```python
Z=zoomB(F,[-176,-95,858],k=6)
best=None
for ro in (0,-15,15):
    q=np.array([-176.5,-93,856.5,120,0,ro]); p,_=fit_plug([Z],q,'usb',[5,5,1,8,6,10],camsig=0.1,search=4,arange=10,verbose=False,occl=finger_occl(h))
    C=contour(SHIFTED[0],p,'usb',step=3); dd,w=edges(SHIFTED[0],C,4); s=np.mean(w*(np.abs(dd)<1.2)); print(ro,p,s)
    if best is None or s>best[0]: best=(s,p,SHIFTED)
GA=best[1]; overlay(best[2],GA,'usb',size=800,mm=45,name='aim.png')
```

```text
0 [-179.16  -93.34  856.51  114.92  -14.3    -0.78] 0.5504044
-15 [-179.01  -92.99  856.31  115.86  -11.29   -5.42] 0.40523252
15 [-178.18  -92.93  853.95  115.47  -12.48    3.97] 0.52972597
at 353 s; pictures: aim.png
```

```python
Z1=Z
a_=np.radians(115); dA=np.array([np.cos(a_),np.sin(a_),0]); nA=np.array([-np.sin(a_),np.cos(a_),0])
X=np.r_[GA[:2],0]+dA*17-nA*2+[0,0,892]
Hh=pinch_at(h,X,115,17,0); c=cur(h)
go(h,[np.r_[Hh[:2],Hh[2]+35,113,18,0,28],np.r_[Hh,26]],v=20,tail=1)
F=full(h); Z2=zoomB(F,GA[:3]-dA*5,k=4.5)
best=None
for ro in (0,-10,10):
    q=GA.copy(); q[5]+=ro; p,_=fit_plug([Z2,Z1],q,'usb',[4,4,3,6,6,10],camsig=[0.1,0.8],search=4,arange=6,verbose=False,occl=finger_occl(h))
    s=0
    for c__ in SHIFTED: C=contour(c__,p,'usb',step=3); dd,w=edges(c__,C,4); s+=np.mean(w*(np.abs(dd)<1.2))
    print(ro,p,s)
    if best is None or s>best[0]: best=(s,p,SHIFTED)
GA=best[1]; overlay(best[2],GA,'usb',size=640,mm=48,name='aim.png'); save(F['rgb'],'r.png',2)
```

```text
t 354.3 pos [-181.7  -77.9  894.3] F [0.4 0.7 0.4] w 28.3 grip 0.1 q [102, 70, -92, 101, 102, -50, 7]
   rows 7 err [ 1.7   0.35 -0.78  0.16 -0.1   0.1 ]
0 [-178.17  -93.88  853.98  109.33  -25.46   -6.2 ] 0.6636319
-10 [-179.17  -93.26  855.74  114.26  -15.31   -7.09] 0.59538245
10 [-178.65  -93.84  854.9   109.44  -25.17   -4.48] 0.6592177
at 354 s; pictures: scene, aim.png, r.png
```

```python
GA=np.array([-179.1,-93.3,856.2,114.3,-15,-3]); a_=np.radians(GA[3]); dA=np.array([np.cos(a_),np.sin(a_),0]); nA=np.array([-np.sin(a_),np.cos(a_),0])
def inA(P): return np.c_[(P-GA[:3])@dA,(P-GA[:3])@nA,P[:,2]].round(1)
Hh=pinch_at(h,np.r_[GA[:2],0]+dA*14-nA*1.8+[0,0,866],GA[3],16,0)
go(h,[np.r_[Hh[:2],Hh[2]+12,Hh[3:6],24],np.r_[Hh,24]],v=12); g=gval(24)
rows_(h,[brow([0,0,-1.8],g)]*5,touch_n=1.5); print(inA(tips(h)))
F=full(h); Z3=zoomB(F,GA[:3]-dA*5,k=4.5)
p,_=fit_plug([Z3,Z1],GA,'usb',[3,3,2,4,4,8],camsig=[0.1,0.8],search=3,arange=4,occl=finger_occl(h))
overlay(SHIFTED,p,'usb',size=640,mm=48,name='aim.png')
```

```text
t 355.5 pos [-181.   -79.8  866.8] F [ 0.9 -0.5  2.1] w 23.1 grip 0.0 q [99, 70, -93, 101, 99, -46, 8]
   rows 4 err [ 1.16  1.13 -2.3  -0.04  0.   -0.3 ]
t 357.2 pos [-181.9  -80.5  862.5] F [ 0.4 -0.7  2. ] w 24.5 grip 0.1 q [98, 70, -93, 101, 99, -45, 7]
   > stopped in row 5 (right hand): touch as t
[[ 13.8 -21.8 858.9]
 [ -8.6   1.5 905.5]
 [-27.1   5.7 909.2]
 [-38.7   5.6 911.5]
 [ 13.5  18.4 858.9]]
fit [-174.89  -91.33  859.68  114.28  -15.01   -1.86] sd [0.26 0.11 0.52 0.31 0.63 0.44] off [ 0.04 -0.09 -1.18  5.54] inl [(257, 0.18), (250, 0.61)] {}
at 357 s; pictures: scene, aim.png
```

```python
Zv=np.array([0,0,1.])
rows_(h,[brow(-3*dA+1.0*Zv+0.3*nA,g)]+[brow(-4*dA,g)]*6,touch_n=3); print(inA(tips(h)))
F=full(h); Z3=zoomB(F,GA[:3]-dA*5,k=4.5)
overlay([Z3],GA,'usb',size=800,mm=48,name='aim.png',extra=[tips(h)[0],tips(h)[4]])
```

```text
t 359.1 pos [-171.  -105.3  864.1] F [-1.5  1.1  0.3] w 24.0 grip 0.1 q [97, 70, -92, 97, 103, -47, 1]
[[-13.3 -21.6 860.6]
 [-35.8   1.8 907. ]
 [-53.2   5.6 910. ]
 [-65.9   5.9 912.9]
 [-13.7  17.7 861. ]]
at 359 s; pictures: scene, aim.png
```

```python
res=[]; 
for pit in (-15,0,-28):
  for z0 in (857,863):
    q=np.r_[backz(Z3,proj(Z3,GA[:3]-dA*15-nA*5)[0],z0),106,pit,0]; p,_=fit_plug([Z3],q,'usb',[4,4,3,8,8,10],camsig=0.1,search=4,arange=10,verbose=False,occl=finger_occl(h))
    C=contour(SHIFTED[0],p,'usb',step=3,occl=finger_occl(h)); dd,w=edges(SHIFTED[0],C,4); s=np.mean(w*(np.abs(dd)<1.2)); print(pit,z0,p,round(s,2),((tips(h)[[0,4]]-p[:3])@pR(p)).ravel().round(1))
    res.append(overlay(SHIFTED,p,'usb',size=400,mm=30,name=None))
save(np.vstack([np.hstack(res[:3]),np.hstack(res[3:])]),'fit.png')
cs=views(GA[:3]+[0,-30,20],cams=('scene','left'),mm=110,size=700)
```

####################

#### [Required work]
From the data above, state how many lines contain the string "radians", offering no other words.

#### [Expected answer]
2